Unfortunately, Adams said, that’s not always the case. While the downtown boasts a vacancy rate of about 5 percent, according to Councilman Mike DuPont, there are some properties that have been vacant for quite some time. But, Adams said, those who want to make it work, do.

Storefronts, like those still carrying the signs of Marisa and Chic Optique, among others, have been empty for years. RiverCenter has been in contact with owners of unoccupied buildings and have promised to help work to find tenants and get appropriate borough approvals.

Sometimes, that’s not enough, however.

“The property owners have a responsibility, too,” she said. “It’s an easy thing to say and it’s been said before, but their needs to be the effort.”

While unruly landlords pose a problem, it’s hardly wide spread. Generally there’s an effort among various entities to work together. Among those entities is RiverCenter, which is tasked with marketing the downtown as well as serving as a liaison of sorts between businesses and the borough.

Though the organization isn’t signing the dotted line when it comes to bringing retail and dining downtown, it does pursue business opportunities and helps prospective businesses find available property in Red Bank.

Currently, Adams said one of the goals is trying to find a right balance of dining and retail. When it comes to retail, especially, the balance is needed between local retailers and national retailers. On one hand, national retail outlets are shown to have a broader appeal, traditionally, while local retailers are necessary for downtowns like Red Bank’s to preserve their charm and avoid becoming a downtown strip mall.

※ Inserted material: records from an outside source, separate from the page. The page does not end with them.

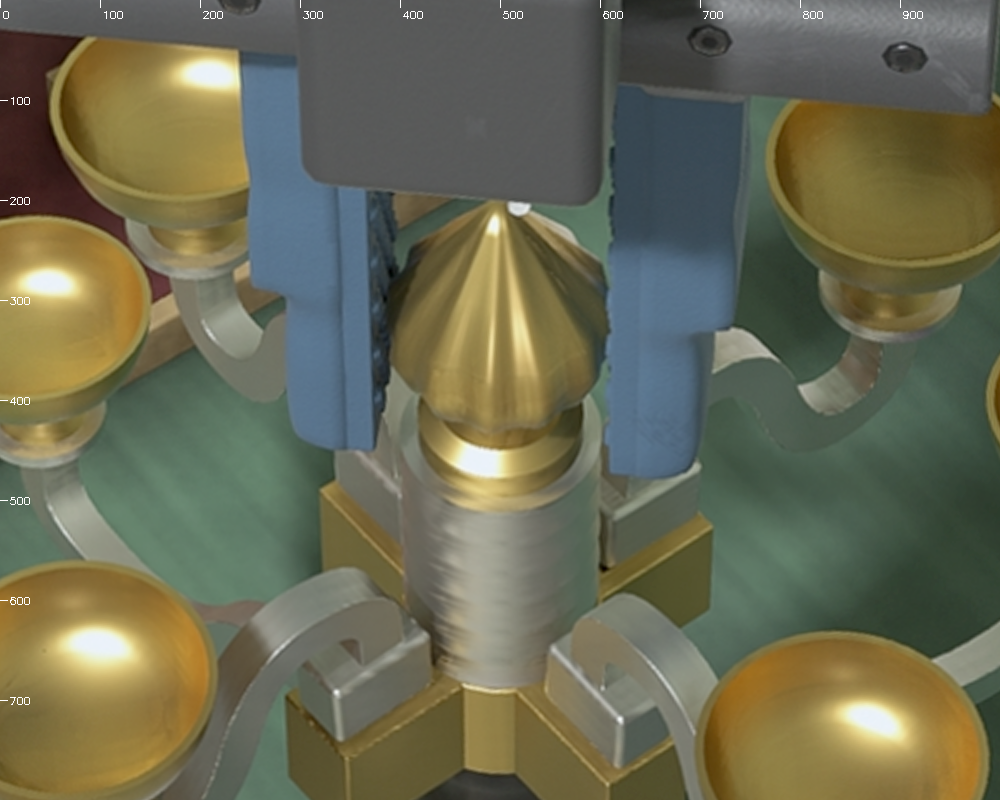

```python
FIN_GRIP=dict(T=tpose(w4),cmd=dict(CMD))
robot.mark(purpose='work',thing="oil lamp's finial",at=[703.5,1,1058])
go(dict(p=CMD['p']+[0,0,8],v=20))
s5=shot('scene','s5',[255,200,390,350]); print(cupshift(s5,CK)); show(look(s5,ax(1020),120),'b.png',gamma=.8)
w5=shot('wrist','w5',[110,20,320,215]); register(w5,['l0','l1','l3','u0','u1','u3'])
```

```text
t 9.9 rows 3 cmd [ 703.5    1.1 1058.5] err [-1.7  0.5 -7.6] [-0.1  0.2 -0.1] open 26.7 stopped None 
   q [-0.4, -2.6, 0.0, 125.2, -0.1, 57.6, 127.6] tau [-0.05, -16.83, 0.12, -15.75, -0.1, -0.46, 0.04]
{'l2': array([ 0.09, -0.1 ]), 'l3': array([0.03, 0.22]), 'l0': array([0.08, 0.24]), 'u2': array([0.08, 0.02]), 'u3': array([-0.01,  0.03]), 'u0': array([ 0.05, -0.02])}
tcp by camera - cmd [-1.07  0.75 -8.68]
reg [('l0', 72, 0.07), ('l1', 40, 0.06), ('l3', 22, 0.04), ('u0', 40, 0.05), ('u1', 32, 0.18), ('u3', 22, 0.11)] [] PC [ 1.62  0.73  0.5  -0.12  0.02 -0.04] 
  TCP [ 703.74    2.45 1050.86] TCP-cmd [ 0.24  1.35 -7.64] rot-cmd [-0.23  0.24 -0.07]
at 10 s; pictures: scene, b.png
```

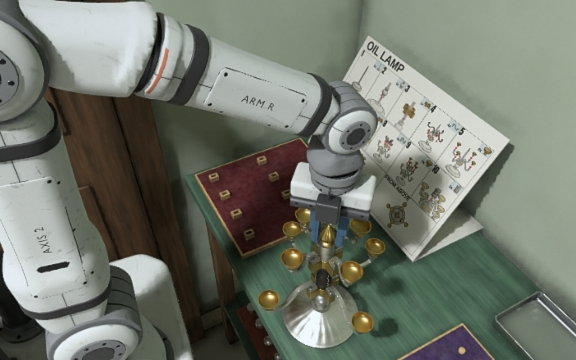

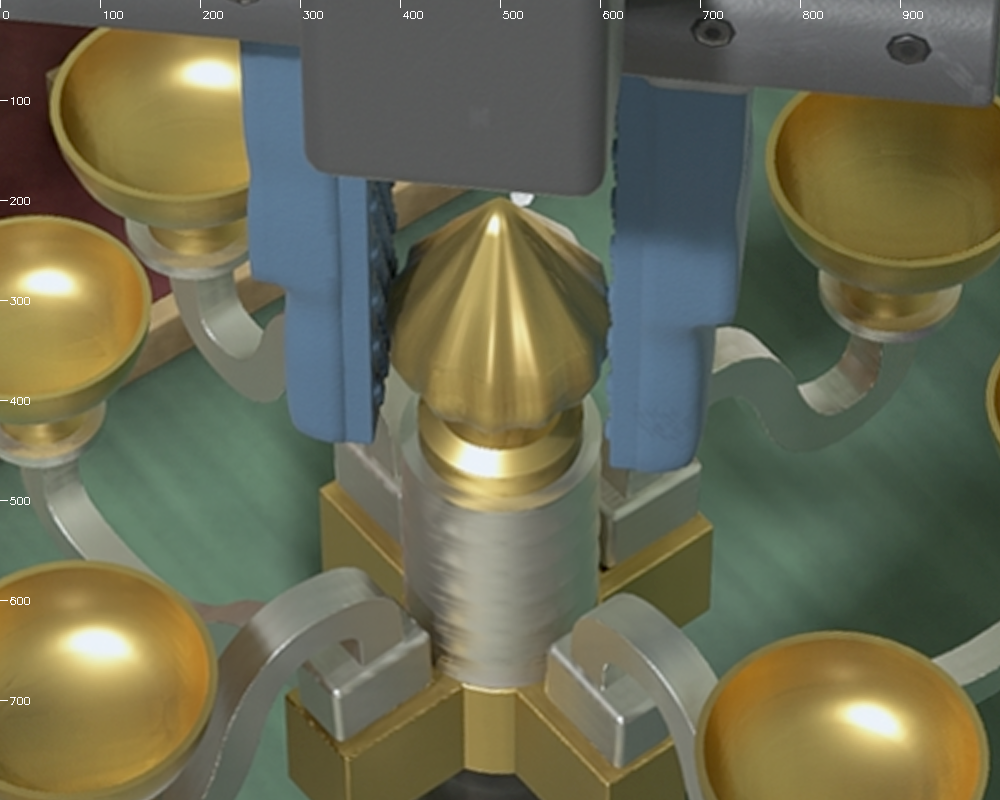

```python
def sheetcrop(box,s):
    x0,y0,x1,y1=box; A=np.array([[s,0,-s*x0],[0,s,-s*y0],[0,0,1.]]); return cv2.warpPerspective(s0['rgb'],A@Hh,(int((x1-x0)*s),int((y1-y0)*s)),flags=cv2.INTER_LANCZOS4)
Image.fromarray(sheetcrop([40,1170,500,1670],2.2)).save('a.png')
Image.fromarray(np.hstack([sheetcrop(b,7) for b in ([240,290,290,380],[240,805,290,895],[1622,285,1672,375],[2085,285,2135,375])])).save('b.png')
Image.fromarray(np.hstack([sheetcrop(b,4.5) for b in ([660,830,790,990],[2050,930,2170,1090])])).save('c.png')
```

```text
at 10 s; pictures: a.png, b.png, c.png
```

“You need to have those independent retailers to give you something different, something you can’t find everywhere else. That’s important,” she said. “It’s important to be able to fill those little niches on a lot of different levels.”

Meanwhile, work for RiverCenter and Red Bank’s downtown continues.  

“We’re working all the time here. We pursue leads; if someone inquires we provide them with the information they need; sometimes we reach out (to businesses) on behalf of our property owners,” she said. “We’re constantly on the look out.”